Anna Grazia Giulianelli in Thailandia

CESENA - Viaggiare, ha viaggiato: tutta l'Europa, poi il Sudafrica, la Thailandia, l'Etiopia , la Cina, il Paraguay, Cuba e gli Usa. Solo per citare le mete più note. Noi la "fermiamo", provvisoriamente, a Marina di Camerota, nel Cilento, in tenda, a riposarsi. Parla veloce, e sembra sorridere mentre racconta un pezzo grande della sua vita. Anna Grazia Giulianelli è fatta così, le piace scoprire universi nuovi, sperimentare culture, conoscere altra gente. E scontrarsi con loro. Il viaggio è un po' la metafora della sua vita, una vita che si è "impennata" improvvisamente quel 24 ottobre dell'86 sotto una pioggia torrenziale. Con un tonfo tremendo: lesione incompleta D12/L1, possibilità di cammino con stabilizzatori e tetrapodi. Eh? Impossibile: "Io volevo tornare a camminare, sentivo che potevo farcela, Alessia e Alice, le mie figlie, avevano ancora bisogno di me, e mio marito? E i miei colleghi? Camminerò, sento che ce la posso fare. Sento che le gambe migliorano giorno dopo giorno...". Ma l'universo nuovo era alle porte. Il miglioramento che Anna Grazia sentiva era soprattutto un'illusione, tecnicamente una semplice "ripresa dei muscoli innervati", una situazione prevista ma non risolutiva. Non utile, comunque, per tornare a camminare come avrebbe voluto. E la carrozzina è entrata nel suo quotidiano.

"Sono psicologa - racconta - e, dopo l'incidente, ho cercato di mettere a disposizione questa mia competenza per chi ha avuto problemi analoghi ai miei. Ho collaborato con la struttura di Montecatone dove hanno costituito un dipartimento per il reinserimento; con alcuni colleghi abbiamo fondato una società scientifica, la Società italiana di psicologia della lesione spinale ; spesso mi chiedono interventi a seminari e  convegni perché gli aspetti psicologici legati alla disabilità acquisita sono determinanti nel percorso riabilitativo. Un problema enorme per chi subisce una lesione spinale, è il reinserimento sociale, il ritorno a casa, il ritorno in un mondo diventato improvvisamente sconosciuto . Il percorso riabilitativo deve tenere conto di questi aspetti già subito dopo il trauma".

Viaggiare vuole dire superare ostacoli. Saltare asticelle, cadere. Arrabbiarsi anche. E, talvolta, rinunciare:  "Nei mie viaggi ho sperimentato tante volte cosa vuol dire "barriere architettoniche"  - racconta -  è un problema che c'è in tutto il mondo, tanto più in quello non occidentalizzato... Ma anche da noi i problemi sono incredibili. In Italia le leggi ci sarebbero anche  ma sono rari i tecnici che conoscono la materia mentre troppo spesso si incontrano strutture "accessibili", si fa per dire, dove viene da chiedersi a quale persona disabile pensavano quando le hanno realizzate. I primi tempi mi arrabbiavo ma c'era da arrabbiarsi tutti i giorni , entrare a far parte dell'Associazione paratetraplegici di Forlì-Cesena (aderente alla associazione Paratetraplegici Emilia-Romagna) è stato un momento di condivisione e di impegno importanti che durano tuttora mentre gli undici anni passati nel direttivo nazionale della Faip (federazione associazioni italiane paratetraplegici) mi hanno permesso di conoscere la realtà del nostro paese, un paese che va a velocità diverse anche in questo settore: le unità spinali sono poche e solo al centro nord".

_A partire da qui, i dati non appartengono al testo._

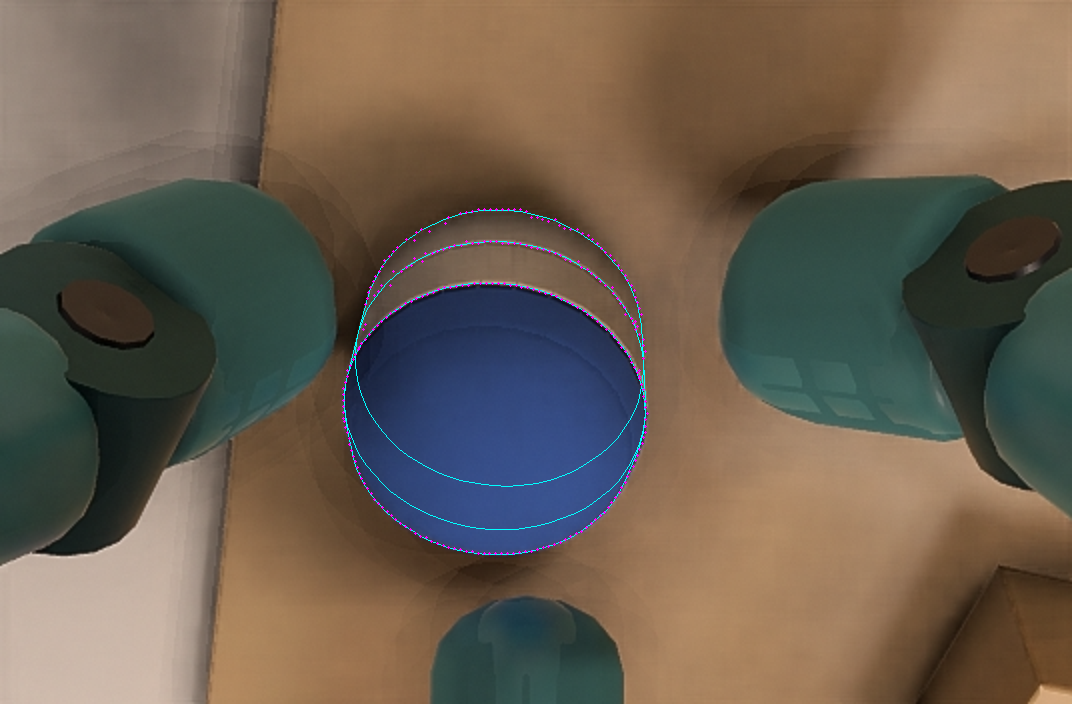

Viaggiatrice, e psicologa. In sedia a ruote da 23 anni, Anna Grazia Giulianelli, oggi ha lasciato gran parte degli impegni e impiega il suo tempo libero viaggiando, oltre ad occuparsi di narrativa per ragazzi. Un altro modo di viaggiare, questo. Un altro sistema per fare volare la fantasia, senza perdere mai il contatto con la realtà. Un modo per ricordare l'infanzia delle sue due ragazze (oggi Alice ha 30 anni, Alessia 25) che l'hanno molto aiutata nel suo percorso riabilitativo.  "Grazie a loro, sono riuscita mettere in atto quella che secondo me è la modalità più adatta per affrontare un problema come il mio: costruire subito un percorso riabilitativo". 

"Il problema - conclude Anna Grazia, che è assistita Inail  - è che ogni volta che metto in atto una protesta, oggi - più di ieri - viene vista come un fatto personale, non come la rivendicazione del diritto di tutti alla mobilità e all'accessibilità . Ma se m'invitano a parlare ad un convegno e il palco non è accessibile, allora m'impunto...Prima mettono uno scivolo, poi inizio la mia conferenza". (Mauro Sarti)

(24 luglio 2009)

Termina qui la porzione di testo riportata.